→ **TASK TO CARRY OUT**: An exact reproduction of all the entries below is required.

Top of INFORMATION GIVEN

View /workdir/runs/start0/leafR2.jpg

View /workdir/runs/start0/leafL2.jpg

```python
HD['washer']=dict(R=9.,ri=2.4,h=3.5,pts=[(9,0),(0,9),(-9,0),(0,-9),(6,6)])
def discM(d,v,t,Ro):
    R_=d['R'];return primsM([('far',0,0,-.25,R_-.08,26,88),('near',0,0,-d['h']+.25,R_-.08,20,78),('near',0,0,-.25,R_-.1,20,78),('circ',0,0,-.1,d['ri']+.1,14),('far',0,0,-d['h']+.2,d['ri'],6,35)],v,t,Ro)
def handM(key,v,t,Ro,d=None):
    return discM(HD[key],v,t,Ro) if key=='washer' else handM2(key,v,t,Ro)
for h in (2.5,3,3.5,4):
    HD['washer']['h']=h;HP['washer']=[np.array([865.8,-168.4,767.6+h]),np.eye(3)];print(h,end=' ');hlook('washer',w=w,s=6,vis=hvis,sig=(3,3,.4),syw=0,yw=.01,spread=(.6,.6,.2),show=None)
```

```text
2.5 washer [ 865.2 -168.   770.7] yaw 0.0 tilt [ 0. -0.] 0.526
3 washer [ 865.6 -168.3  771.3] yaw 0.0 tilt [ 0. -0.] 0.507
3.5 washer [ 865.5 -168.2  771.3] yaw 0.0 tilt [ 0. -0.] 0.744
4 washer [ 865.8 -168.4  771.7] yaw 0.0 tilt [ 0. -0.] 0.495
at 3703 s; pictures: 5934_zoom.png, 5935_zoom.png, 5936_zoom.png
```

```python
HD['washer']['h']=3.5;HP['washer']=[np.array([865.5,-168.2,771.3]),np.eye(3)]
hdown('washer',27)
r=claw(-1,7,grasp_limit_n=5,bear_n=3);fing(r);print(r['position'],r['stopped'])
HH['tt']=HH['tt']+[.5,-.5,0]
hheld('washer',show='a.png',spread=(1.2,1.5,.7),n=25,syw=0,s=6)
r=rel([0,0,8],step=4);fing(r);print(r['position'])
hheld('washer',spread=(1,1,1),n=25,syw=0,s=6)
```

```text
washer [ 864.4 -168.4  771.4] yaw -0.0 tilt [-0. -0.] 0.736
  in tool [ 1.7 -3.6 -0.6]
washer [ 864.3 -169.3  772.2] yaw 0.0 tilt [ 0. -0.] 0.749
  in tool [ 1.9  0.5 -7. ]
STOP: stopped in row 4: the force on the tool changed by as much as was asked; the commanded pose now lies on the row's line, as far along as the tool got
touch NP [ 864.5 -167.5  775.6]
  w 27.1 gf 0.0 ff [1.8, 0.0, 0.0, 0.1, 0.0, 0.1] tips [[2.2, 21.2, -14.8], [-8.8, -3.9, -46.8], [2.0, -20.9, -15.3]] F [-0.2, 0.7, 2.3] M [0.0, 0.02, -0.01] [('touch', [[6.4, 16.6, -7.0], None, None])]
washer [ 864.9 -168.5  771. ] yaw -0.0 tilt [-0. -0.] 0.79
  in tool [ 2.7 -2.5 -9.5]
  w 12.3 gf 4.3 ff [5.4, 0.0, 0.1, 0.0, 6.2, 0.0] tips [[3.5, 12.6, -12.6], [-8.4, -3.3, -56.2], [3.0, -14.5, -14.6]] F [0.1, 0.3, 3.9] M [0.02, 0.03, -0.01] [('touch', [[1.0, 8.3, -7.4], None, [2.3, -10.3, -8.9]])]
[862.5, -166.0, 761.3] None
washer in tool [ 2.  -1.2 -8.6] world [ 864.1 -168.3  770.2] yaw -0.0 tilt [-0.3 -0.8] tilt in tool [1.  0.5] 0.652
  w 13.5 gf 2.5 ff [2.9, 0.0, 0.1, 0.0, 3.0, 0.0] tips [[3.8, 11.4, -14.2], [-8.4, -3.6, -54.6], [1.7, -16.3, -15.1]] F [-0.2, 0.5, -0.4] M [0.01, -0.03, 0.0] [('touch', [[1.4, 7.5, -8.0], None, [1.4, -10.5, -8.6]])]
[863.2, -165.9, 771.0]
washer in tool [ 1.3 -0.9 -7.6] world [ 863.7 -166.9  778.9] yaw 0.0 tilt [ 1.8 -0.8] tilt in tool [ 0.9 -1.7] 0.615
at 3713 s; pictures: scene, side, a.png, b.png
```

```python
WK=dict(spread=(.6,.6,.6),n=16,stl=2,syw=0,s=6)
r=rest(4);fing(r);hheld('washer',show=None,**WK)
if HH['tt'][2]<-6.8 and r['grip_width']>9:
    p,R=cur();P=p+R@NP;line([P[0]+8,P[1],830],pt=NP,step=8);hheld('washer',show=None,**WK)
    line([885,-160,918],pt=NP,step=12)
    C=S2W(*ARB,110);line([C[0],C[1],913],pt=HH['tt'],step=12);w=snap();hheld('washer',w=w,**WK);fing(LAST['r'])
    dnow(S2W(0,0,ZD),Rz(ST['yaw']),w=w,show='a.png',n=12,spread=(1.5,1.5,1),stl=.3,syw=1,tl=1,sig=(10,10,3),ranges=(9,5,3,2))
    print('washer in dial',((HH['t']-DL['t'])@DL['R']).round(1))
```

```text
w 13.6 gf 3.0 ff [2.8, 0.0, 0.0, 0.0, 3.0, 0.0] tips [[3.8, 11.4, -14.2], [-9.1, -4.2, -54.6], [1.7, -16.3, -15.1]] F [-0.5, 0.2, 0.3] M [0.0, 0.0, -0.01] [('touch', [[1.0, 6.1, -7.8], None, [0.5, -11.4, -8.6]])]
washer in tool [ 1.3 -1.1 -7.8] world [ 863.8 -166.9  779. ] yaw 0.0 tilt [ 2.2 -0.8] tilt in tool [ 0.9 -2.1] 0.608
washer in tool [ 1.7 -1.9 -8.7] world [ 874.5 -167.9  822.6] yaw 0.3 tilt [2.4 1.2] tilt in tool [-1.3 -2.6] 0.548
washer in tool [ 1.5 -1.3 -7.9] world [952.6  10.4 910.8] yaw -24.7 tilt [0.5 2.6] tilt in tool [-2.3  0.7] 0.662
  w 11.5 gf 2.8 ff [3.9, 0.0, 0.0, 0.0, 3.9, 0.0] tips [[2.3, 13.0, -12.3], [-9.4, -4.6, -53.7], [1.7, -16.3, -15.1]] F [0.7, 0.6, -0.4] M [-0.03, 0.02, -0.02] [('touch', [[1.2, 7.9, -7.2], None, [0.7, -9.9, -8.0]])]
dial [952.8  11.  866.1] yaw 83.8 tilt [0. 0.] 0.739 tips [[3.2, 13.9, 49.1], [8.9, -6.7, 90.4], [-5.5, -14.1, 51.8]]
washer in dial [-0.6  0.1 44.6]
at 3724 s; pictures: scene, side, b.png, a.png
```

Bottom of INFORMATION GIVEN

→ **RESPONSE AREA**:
View /workdir/runs/start0/leafR2.jpg

View /workdir/runs/start0/leafL2.jpg

```python
HD['washer']=dict(R=9.,ri=2.4,h=3.5,pts=[(9,0),(0,9),(-9,0),(0,-9),(6,6)])
def discM(d,v,t,Ro):
    R_=d['R'];return primsM([('far',0,0,-.25,R_-.08,26,88),('near',0,0,-d['h']+.25,R_-.08,20,78),('near',0,0,-.25,R_-.1,20,78),('circ',0,0,-.1,d['ri']+.1,14),('far',0,0,-d['h']+.2,d['ri'],6,35)],v,t,Ro)
def handM(key,v,t,Ro,d=None):
    return discM(HD[key],v,t,Ro) if key=='washer' else handM2(key,v,t,Ro)
for h in (2.5,3,3.5,4):
    HD['washer']['h']=h;HP['washer']=[np.array([865.8,-168.4,767.6+h]),np.eye(3)];print(h,end=' ');hlook('washer',w=w,s=6,vis=hvis,sig=(3,3,.4),syw=0,yw=.01,spread=(.6,.6,.2),show=None)
```

```text
2.5 washer [ 865.2 -168.   770.7] yaw 0.0 tilt [ 0. -0.] 0.526
3 washer [ 865.6 -168.3  771.3] yaw 0.0 tilt [ 0. -0.] 0.507
3.5 washer [ 865.5 -168.2  771.3] yaw 0.0 tilt [ 0. -0.] 0.744
4 washer [ 865.8 -168.4  771.7] yaw 0.0 tilt [ 0. -0.] 0.495
at 3703 s; pictures: 5934_zoom.png, 5935_zoom.png, 5936_zoom.png
```

```python
HD['washer']['h']=3.5;HP['washer']=[np.array([865.5,-168.2,771.3]),np.eye(3)]
hdown('washer',27)
r=claw(-1,7,grasp_limit_n=5,bear_n=3);fing(r);print(r['position'],r['stopped'])
HH['tt']=HH['tt']+[.5,-.5,0]
hheld('washer',show='a.png',spread=(1.2,1.5,.7),n=25,syw=0,s=6)
r=rel([0,0,8],step=4);fing(r);print(r['position'])
hheld('washer',spread=(1,1,1),n=25,syw=0,s=6)
```

```text
washer [ 864.4 -168.4  771.4] yaw -0.0 tilt [-0. -0.] 0.736
  in tool [ 1.7 -3.6 -0.6]
washer [ 864.3 -169.3  772.2] yaw 0.0 tilt [ 0. -0.] 0.749
  in tool [ 1.9  0.5 -7. ]
STOP: stopped in row 4: the force on the tool changed by as much as was asked; the commanded pose now lies on the row's line, as far along as the tool got
touch NP [ 864.5 -167.5  775.6]
  w 27.1 gf 0.0 ff [1.8, 0.0, 0.0, 0.1, 0.0, 0.1] tips [[2.2, 21.2, -14.8], [-8.8, -3.9, -46.8], [2.0, -20.9, -15.3]] F [-0.2, 0.7, 2.3] M [0.0, 0.02, -0.01] [('touch', [[6.4, 16.6, -7.0], None, None])]
washer [ 864.9 -168.5  771. ] yaw -0.0 tilt [-0. -0.] 0.79
  in tool [ 2.7 -2.5 -9.5]
  w 12.3 gf 4.3 ff [5.4, 0.0, 0.1, 0.0, 6.2, 0.0] tips [[3.5, 12.6, -12.6], [-8.4, -3.3, -56.2], [3.0, -14.5, -14.6]] F [0.1, 0.3, 3.9] M [0.02, 0.03, -0.01] [('touch', [[1.0, 8.3, -7.4], None, [2.3, -10.3, -8.9]])]
[862.5, -166.0, 761.3] None
washer in tool [ 2.  -1.2 -8.6] world [ 864.1 -168.3  770.2] yaw -0.0 tilt [-0.3 -0.8] tilt in tool [1.  0.5] 0.652
  w 13.5 gf 2.5 ff [2.9, 0.0, 0.1, 0.0, 3.0, 0.0] tips [[3.8, 11.4, -14.2], [-8.4, -3.6, -54.6], [1.7, -16.3, -15.1]] F [-0.2, 0.5, -0.4] M [0.01, -0.03, 0.0] [('touch', [[1.4, 7.5, -8.0], None, [1.4, -10.5, -8.6]])]
[863.2, -165.9, 771.0]
washer in tool [ 1.3 -0.9 -7.6] world [ 863.7 -166.9  778.9] yaw 0.0 tilt [ 1.8 -0.8] tilt in tool [ 0.9 -1.7] 0.615
at 3713 s; pictures: scene, side, a.png, b.png
```

```python
WK=dict(spread=(.6,.6,.6),n=16,stl=2,syw=0,s=6)
r=rest(4);fing(r);hheld('washer',show=None,**WK)
if HH['tt'][2]<-6.8 and r['grip_width']>9:
    p,R=cur();P=p+R@NP;line([P[0]+8,P[1],830],pt=NP,step=8);hheld('washer',show=None,**WK)
    line([885,-160,918],pt=NP,step=12)
    C=S2W(*ARB,110);line([C[0],C[1],913],pt=HH['tt'],step=12);w=snap();hheld('washer',w=w,**WK);fing(LAST['r'])
    dnow(S2W(0,0,ZD),Rz(ST['yaw']),w=w,show='a.png',n=12,spread=(1.5,1.5,1),stl=.3,syw=1,tl=1,sig=(10,10,3),ranges=(9,5,3,2))
    print('washer in dial',((HH['t']-DL['t'])@DL['R']).round(1))
```

```text
w 13.6 gf 3.0 ff [2.8, 0.0, 0.0, 0.0, 3.0, 0.0] tips [[3.8, 11.4, -14.2], [-9.1, -4.2, -54.6], [1.7, -16.3, -15.1]] F [-0.5, 0.2, 0.3] M [0.0, 0.0, -0.01] [('touch', [[1.0, 6.1, -7.8], None, [0.5, -11.4, -8.6]])]
washer in tool [ 1.3 -1.1 -7.8] world [ 863.8 -166.9  779. ] yaw 0.0 tilt [ 2.2 -0.8] tilt in tool [ 0.9 -2.1] 0.608
washer in tool [ 1.7 -1.9 -8.7] world [ 874.5 -167.9  822.6] yaw 0.3 tilt [2.4 1.2] tilt in tool [-1.3 -2.6] 0.548
washer in tool [ 1.5 -1.3 -7.9] world [952.6  10.4 910.8] yaw -24.7 tilt [0.5 2.6] tilt in tool [-2.3  0.7] 0.662
  w 11.5 gf 2.8 ff [3.9, 0.0, 0.0, 0.0, 3.9, 0.0] tips [[2.3, 13.0, -12.3], [-9.4, -4.6, -53.7], [1.7, -16.3, -15.1]] F [0.7, 0.6, -0.4] M [-0.03, 0.02, -0.02] [('touch', [[1.2, 7.9, -7.2], None, [0.7, -9.9, -8.0]])]
dial [952.8  11.  866.1] yaw 83.8 tilt [0. 0.] 0.739 tips [[3.2, 13.9, 49.1], [8.9, -6.7, 90.4], [-5.5, -14.1, 51.8]]
washer in dial [-0.6  0.1 44.6]
at 3724 s; pictures: scene, side, b.png, a.png
```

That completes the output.